Omar Al-Qattaa (dont le portrait figure d’ailleurs dans les pages intérieures du journal du 24 juillet) fait partie des derniers reporters présents à Gaza pour l’AFP. Habitant de l’enclave, il raconte avec quelques autres la guerre alors que la presse internationale ne peut y mettre les pieds. Dans un communiqué publié le 21 juillet, la société des journalistes de l’AFP a sonné l’alerte sur la situation de ses pigistes touchés eux aussi par le manque de nourriture et la crise humanitaire en cours. Dans ce contexte, Omar Al-Qatta, 35 ans, candidat au prix Pulitzer, livrait son témoignage et disait notamment manquer d’antalgiques pour soulager ses douleurs dorsales : «Je dois porter du matériel lourd, marcher des kilomètres […]. On ne peut plus se rendre sur les lieux de reportage, on n’a plus la force à cause de la faim.»
Une famine réellement photographiée en 2016 au Yémen
Du reste, le photographe à qui la photo est faussement attribuée, Abduljabbar Zeyad, existe bien. Collaborateur de l’agence Reuters, il a réalisé des séries photographiques sur la famine au Yémen, publiées en septembre et octobre 2016, notamment dans la ville d’Al-Hodeïda. Le Yémen était alors touché par une guerre depuis 2015, face à l’Arabie Saoudite et ses alliés, visant à déloger les Houthis. Ses photos ont été publiées dans différents médias américains.
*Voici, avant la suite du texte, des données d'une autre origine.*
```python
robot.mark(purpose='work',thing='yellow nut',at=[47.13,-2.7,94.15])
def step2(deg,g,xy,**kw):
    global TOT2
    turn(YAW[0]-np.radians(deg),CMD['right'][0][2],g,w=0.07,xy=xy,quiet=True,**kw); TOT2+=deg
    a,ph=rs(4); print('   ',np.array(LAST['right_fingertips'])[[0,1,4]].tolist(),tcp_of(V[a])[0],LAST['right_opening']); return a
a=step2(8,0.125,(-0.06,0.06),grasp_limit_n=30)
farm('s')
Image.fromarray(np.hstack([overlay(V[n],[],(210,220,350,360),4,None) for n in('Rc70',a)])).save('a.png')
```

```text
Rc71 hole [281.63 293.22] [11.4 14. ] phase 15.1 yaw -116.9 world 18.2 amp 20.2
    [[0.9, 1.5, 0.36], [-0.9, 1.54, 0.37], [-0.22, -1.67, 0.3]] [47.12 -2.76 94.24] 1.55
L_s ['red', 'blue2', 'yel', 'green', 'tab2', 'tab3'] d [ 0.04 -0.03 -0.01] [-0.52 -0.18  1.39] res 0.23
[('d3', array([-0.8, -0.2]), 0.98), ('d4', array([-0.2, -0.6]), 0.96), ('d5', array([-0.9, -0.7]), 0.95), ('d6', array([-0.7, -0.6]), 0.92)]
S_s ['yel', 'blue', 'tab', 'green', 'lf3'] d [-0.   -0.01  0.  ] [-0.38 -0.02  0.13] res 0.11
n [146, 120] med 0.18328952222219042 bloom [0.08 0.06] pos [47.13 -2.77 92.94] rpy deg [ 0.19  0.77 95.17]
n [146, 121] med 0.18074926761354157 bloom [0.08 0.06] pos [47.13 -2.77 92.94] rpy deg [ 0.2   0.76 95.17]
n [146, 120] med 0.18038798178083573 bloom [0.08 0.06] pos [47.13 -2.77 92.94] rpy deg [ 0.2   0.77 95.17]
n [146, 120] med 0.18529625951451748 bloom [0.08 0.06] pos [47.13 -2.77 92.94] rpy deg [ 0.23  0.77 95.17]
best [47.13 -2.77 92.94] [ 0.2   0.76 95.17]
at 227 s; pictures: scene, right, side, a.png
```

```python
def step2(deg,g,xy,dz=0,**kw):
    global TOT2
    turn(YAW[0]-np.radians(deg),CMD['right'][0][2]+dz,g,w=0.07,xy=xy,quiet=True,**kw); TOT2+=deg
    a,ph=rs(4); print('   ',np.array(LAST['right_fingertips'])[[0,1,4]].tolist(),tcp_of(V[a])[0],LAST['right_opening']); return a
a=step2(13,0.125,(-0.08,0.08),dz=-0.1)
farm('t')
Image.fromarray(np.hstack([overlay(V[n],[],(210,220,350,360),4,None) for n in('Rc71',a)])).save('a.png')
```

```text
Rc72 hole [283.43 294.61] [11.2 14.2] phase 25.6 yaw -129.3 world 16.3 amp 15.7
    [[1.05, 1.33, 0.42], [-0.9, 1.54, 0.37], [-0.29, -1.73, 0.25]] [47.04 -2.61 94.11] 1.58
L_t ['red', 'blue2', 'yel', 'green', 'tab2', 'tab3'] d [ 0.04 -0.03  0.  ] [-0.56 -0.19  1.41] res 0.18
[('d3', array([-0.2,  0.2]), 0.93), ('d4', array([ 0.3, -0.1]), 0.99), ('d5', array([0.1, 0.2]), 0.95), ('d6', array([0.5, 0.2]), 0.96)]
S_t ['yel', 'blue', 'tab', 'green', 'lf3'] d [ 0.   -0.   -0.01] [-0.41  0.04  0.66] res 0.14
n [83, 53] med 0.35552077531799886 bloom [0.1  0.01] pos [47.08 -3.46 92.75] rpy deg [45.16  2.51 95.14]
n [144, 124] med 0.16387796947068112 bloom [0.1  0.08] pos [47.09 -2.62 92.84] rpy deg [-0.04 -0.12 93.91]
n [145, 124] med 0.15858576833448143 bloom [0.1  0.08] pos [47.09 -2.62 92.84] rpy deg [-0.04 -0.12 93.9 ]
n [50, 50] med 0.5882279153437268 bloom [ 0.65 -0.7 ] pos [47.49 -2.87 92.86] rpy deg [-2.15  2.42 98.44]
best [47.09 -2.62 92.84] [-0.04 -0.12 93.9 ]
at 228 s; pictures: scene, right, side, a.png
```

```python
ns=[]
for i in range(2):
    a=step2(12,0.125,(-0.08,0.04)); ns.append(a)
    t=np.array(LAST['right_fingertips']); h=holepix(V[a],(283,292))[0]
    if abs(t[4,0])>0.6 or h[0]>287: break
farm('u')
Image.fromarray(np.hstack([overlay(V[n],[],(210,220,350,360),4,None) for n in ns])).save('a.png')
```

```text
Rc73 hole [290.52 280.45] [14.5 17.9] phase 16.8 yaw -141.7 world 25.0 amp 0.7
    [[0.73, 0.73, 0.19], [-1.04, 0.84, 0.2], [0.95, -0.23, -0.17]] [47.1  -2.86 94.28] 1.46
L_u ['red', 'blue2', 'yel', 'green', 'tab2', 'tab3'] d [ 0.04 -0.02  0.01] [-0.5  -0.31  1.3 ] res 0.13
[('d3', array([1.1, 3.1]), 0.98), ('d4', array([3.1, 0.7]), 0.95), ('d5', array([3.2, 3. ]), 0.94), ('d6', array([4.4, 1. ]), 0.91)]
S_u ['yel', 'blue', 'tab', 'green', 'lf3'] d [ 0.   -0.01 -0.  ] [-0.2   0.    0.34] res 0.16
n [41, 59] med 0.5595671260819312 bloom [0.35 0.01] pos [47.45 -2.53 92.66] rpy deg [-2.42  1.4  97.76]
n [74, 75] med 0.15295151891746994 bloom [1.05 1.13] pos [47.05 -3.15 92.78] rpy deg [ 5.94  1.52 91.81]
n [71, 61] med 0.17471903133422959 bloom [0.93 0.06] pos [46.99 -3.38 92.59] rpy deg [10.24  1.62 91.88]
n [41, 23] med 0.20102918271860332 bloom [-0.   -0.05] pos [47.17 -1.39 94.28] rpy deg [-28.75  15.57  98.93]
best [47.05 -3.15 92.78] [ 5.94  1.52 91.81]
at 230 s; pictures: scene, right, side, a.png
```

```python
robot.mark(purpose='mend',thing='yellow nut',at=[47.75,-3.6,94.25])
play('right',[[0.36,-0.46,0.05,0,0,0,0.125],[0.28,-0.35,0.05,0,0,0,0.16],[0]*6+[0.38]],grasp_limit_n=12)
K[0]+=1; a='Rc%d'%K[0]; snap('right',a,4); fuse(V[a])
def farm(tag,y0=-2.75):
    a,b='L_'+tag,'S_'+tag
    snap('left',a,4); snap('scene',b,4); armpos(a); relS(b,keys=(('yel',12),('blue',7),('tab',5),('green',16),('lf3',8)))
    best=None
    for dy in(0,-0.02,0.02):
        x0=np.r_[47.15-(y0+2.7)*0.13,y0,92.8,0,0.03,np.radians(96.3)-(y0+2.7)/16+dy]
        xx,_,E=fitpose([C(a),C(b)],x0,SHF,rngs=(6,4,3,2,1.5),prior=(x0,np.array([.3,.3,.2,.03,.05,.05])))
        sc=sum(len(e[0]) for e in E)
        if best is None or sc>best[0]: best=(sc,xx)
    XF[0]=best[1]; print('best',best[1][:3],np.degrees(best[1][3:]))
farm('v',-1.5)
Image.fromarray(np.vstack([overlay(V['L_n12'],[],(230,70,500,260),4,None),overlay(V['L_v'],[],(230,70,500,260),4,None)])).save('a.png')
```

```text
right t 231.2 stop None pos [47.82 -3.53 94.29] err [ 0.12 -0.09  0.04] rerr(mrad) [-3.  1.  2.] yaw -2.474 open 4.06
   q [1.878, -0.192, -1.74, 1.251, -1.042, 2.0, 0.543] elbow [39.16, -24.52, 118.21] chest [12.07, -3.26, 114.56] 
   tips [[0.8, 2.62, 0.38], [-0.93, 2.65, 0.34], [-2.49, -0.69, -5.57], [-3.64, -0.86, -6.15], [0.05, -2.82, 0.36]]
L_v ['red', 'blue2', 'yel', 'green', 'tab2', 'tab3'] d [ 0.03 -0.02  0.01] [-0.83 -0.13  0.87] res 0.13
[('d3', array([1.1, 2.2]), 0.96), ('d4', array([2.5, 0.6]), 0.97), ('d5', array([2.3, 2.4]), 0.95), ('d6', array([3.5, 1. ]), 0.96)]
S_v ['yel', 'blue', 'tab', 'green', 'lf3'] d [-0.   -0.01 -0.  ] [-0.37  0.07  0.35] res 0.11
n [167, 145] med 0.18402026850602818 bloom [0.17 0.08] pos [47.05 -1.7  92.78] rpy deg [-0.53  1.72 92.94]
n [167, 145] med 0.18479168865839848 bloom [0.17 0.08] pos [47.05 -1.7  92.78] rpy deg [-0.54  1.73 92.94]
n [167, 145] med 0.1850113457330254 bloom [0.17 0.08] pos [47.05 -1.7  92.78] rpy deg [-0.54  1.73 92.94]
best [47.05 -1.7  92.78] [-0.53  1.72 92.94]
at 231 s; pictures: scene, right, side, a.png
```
«Dans le service d’urgences pédiatriques de l’hôpital Thawra, dans le port d’Al-Hodeïda, de minuscules patients, la peau sur les os, se tordent de douleur dans leurs lits. Les couloirs et salles d’attente sont bondés de parents venus chercher de l’aide pour leurs enfants affamés et mourants», décrit l’article de Reuters accompagnant ses photos. Sur l’une des images, un enfant est assis sur les genoux de sa mère à l’hôpital. En 2017 sur le site de Reuters, une autre de ses photos montre une mère tenir son enfant, squelettique, dans ses bras.
Mise à jour : ajout du correctif de Grok, le 25 juillet à 18h40.